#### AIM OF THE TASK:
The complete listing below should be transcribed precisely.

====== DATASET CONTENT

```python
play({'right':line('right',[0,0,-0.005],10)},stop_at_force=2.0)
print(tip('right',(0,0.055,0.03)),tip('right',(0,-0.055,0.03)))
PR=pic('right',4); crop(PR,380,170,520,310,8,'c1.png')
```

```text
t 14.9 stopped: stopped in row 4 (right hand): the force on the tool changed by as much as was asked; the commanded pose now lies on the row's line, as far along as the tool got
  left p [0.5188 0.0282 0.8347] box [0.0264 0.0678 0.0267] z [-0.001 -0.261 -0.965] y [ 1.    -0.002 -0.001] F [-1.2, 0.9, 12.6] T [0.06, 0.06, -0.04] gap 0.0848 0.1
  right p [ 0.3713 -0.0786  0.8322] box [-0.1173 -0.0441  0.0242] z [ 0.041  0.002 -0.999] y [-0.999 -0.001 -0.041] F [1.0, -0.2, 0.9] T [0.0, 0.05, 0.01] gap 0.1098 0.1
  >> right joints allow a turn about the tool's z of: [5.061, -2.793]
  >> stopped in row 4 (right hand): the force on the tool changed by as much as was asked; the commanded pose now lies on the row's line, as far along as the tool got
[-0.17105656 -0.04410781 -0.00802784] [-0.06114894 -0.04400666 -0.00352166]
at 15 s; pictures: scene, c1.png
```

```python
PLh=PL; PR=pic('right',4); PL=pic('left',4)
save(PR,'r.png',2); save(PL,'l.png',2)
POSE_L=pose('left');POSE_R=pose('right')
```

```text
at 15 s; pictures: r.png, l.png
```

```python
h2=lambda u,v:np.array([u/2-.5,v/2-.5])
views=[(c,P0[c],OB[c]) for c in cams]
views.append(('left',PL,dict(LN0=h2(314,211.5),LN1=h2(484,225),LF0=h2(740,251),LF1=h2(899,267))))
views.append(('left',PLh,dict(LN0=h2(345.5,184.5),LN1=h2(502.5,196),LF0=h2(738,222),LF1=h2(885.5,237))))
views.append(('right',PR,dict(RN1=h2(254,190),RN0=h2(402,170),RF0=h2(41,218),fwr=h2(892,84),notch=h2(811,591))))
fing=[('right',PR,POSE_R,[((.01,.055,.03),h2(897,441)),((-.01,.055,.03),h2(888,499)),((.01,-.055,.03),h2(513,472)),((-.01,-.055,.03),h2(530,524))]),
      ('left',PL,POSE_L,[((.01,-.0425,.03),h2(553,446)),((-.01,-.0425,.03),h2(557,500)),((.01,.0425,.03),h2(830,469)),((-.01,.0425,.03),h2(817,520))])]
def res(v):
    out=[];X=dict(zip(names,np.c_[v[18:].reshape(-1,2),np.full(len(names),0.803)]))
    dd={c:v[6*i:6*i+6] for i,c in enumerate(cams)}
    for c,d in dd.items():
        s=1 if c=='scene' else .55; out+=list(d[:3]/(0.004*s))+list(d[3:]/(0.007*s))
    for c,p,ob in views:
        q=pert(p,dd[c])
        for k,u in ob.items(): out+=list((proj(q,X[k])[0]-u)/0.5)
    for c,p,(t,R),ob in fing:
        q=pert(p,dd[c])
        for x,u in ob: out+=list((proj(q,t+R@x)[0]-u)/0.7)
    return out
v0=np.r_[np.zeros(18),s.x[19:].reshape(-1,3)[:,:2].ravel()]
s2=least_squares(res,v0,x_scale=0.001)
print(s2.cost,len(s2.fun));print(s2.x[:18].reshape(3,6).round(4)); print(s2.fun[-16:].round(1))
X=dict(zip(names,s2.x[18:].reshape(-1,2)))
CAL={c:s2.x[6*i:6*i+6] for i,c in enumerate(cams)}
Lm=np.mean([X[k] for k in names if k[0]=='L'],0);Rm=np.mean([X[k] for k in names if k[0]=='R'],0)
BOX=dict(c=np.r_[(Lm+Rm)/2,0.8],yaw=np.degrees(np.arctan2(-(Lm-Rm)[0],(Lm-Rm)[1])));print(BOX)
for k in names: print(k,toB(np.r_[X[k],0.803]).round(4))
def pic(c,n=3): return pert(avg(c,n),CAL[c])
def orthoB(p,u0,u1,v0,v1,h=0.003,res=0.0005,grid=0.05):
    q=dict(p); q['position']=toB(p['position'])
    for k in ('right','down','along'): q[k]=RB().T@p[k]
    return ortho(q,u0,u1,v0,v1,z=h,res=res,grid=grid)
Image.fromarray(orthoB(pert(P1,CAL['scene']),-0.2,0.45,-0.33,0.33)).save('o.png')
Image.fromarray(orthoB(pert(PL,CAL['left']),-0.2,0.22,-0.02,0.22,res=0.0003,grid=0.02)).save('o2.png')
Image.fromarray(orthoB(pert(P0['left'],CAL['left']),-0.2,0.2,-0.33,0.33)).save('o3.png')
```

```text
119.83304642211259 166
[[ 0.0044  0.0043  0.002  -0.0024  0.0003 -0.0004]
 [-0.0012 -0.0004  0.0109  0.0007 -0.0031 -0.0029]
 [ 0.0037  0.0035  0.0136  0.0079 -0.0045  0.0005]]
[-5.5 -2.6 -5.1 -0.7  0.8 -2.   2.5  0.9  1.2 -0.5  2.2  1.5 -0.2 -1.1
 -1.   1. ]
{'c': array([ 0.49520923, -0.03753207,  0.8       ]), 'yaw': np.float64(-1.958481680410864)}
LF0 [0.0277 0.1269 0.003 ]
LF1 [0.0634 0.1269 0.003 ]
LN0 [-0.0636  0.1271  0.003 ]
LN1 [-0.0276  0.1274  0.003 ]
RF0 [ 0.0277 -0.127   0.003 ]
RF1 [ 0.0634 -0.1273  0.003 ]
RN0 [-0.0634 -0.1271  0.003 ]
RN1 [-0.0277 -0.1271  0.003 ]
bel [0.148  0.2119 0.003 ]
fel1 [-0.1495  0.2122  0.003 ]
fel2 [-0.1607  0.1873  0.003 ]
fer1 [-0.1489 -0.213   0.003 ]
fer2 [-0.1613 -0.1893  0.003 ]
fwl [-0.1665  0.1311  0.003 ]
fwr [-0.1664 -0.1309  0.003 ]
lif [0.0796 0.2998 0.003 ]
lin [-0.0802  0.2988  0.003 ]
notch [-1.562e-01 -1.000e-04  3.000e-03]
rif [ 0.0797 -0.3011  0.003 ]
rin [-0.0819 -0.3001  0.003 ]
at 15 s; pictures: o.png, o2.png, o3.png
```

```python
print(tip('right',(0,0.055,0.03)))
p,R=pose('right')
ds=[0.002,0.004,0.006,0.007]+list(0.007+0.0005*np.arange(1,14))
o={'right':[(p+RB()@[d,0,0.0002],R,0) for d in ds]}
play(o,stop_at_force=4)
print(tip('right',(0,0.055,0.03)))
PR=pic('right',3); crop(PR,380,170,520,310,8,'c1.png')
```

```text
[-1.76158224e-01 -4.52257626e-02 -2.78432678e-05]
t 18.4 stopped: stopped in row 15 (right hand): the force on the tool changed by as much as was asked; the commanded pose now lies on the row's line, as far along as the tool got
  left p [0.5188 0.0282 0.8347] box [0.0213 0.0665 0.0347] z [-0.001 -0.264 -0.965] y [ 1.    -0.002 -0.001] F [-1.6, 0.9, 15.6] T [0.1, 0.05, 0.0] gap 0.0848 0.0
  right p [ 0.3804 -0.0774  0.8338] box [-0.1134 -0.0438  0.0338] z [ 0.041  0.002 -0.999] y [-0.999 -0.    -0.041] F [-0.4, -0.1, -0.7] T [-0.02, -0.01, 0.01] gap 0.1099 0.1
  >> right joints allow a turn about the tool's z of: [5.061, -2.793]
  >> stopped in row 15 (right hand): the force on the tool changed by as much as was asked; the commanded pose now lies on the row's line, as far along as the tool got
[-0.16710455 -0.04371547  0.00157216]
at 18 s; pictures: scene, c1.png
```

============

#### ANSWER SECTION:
```python
play({'right':line('right',[0,0,-0.005],10)},stop_at_force=2.0)
print(tip('right',(0,0.055,0.03)),tip('right',(0,-0.055,0.03)))
PR=pic('right',4); crop(PR,380,170,520,310,8,'c1.png')
```

```text
t 14.9 stopped: stopped in row 4 (right hand): the force on the tool changed by as much as was asked; the commanded pose now lies on the row's line, as far along as the tool got
  left p [0.5188 0.0282 0.8347] box [0.0264 0.0678 0.0267] z [-0.001 -0.261 -0.965] y [ 1.    -0.002 -0.001] F [-1.2, 0.9, 12.6] T [0.06, 0.06, -0.04] gap 0.0848 0.1
  right p [ 0.3713 -0.0786  0.8322] box [-0.1173 -0.0441  0.0242] z [ 0.041  0.002 -0.999] y [-0.999 -0.001 -0.041] F [1.0, -0.2, 0.9] T [0.0, 0.05, 0.01] gap 0.1098 0.1
  >> right joints allow a turn about the tool's z of: [5.061, -2.793]
  >> stopped in row 4 (right hand): the force on the tool changed by as much as was asked; the commanded pose now lies on the row's line, as far along as the tool got
[-0.17105656 -0.04410781 -0.00802784] [-0.06114894 -0.04400666 -0.00352166]
at 15 s; pictures: scene, c1.png
```

```python
PLh=PL; PR=pic('right',4); PL=pic('left',4)
save(PR,'r.png',2); save(PL,'l.png',2)
POSE_L=pose('left');POSE_R=pose('right')
```

```text
at 15 s; pictures: r.png, l.png
```

```python
h2=lambda u,v:np.array([u/2-.5,v/2-.5])
views=[(c,P0[c],OB[c]) for c in cams]
views.append(('left',PL,dict(LN0=h2(314,211.5),LN1=h2(484,225),LF0=h2(740,251),LF1=h2(899,267))))
views.append(('left',PLh,dict(LN0=h2(345.5,184.5),LN1=h2(502.5,196),LF0=h2(738,222),LF1=h2(885.5,237))))
views.append(('right',PR,dict(RN1=h2(254,190),RN0=h2(402,170),RF0=h2(41,218),fwr=h2(892,84),notch=h2(811,591))))
fing=[('right',PR,POSE_R,[((.01,.055,.03),h2(897,441)),((-.01,.055,.03),h2(888,499)),((.01,-.055,.03),h2(513,472)),((-.01,-.055,.03),h2(530,524))]),
      ('left',PL,POSE_L,[((.01,-.0425,.03),h2(553,446)),((-.01,-.0425,.03),h2(557,500)),((.01,.0425,.03),h2(830,469)),((-.01,.0425,.03),h2(817,520))])]
def res(v):
    out=[];X=dict(zip(names,np.c_[v[18:].reshape(-1,2),np.full(len(names),0.803)]))
    dd={c:v[6*i:6*i+6] for i,c in enumerate(cams)}
    for c,d in dd.items():
        s=1 if c=='scene' else .55; out+=list(d[:3]/(0.004*s))+list(d[3:]/(0.007*s))
    for c,p,ob in views:
        q=pert(p,dd[c])
        for k,u in ob.items(): out+=list((proj(q,X[k])[0]-u)/0.5)
    for c,p,(t,R),ob in fing:
        q=pert(p,dd[c])
        for x,u in ob: out+=list((proj(q,t+R@x)[0]-u)/0.7)
    return out
v0=np.r_[np.zeros(18),s.x[19:].reshape(-1,3)[:,:2].ravel()]
s2=least_squares(res,v0,x_scale=0.001)
print(s2.cost,len(s2.fun));print(s2.x[:18].reshape(3,6).round(4)); print(s2.fun[-16:].round(1))
X=dict(zip(names,s2.x[18:].reshape(-1,2)))
CAL={c:s2.x[6*i:6*i+6] for i,c in enumerate(cams)}
Lm=np.mean([X[k] for k in names if k[0]=='L'],0);Rm=np.mean([X[k] for k in names if k[0]=='R'],0)
BOX=dict(c=np.r_[(Lm+Rm)/2,0.8],yaw=np.degrees(np.arctan2(-(Lm-Rm)[0],(Lm-Rm)[1])));print(BOX)
for k in names: print(k,toB(np.r_[X[k],0.803]).round(4))
def pic(c,n=3): return pert(avg(c,n),CAL[c])
def orthoB(p,u0,u1,v0,v1,h=0.003,res=0.0005,grid=0.05):
    q=dict(p); q['position']=toB(p['position'])
    for k in ('right','down','along'): q[k]=RB().T@p[k]
    return ortho(q,u0,u1,v0,v1,z=h,res=res,grid=grid)
Image.fromarray(orthoB(pert(P1,CAL['scene']),-0.2,0.45,-0.33,0.33)).save('o.png')
Image.fromarray(orthoB(pert(PL,CAL['left']),-0.2,0.22,-0.02,0.22,res=0.0003,grid=0.02)).save('o2.png')
Image.fromarray(orthoB(pert(P0['left'],CAL['left']),-0.2,0.2,-0.33,0.33)).save('o3.png')
```

```text
119.83304642211259 166
[[ 0.0044  0.0043  0.002  -0.0024  0.0003 -0.0004]
 [-0.0012 -0.0004  0.0109  0.0007 -0.0031 -0.0029]
 [ 0.0037  0.0035  0.0136  0.0079 -0.0045  0.0005]]
[-5.5 -2.6 -5.1 -0.7  0.8 -2.   2.5  0.9  1.2 -0.5  2.2  1.5 -0.2 -1.1
 -1.   1. ]
{'c': array([ 0.49520923, -0.03753207,  0.8       ]), 'yaw': np.float64(-1.958481680410864)}
LF0 [0.0277 0.1269 0.003 ]
LF1 [0.0634 0.1269 0.003 ]
LN0 [-0.0636  0.1271  0.003 ]
LN1 [-0.0276  0.1274  0.003 ]
RF0 [ 0.0277 -0.127   0.003 ]
RF1 [ 0.0634 -0.1273  0.003 ]
RN0 [-0.0634 -0.1271  0.003 ]
RN1 [-0.0277 -0.1271  0.003 ]
bel [0.148  0.2119 0.003 ]
fel1 [-0.1495  0.2122  0.003 ]
fel2 [-0.1607  0.1873  0.003 ]
fer1 [-0.1489 -0.213   0.003 ]
fer2 [-0.1613 -0.1893  0.003 ]
fwl [-0.1665  0.1311  0.003 ]
fwr [-0.1664 -0.1309  0.003 ]
lif [0.0796 0.2998 0.003 ]
lin [-0.0802  0.2988  0.003 ]
notch [-1.562e-01 -1.000e-04  3.000e-03]
rif [ 0.0797 -0.3011  0.003 ]
rin [-0.0819 -0.3001  0.003 ]
at 15 s; pictures: o.png, o2.png, o3.png
```

```python
print(tip('right',(0,0.055,0.03)))
p,R=pose('right')
ds=[0.002,0.004,0.006,0.007]+list(0.007+0.0005*np.arange(1,14))
o={'right':[(p+RB()@[d,0,0.0002],R,0) for d in ds]}
play(o,stop_at_force=4)
print(tip('right',(0,0.055,0.03)))
PR=pic('right',3); crop(PR,380,170,520,310,8,'c1.png')
```

```text
[-1.76158224e-01 -4.52257626e-02 -2.78432678e-05]
t 18.4 stopped: stopped in row 15 (right hand): the force on the tool changed by as much as was asked; the commanded pose now lies on the row's line, as far along as the tool got
  left p [0.5188 0.0282 0.8347] box [0.0213 0.0665 0.0347] z [-0.001 -0.264 -0.965] y [ 1.    -0.002 -0.001] F [-1.6, 0.9, 15.6] T [0.1, 0.05, 0.0] gap 0.0848 0.0
  right p [ 0.3804 -0.0774  0.8338] box [-0.1134 -0.0438  0.0338] z [ 0.041  0.002 -0.999] y [-0.999 -0.    -0.041] F [-0.4, -0.1, -0.7] T [-0.02, -0.01, 0.01] gap 0.1099 0.1
  >> right joints allow a turn about the tool's z of: [5.061, -2.793]
  >> stopped in row 15 (right hand): the force on the tool changed by as much as was asked; the commanded pose now lies on the row's line, as far along as the tool got
[-0.16710455 -0.04371547  0.00157216]
at 18 s; pictures: scene, c1.png
```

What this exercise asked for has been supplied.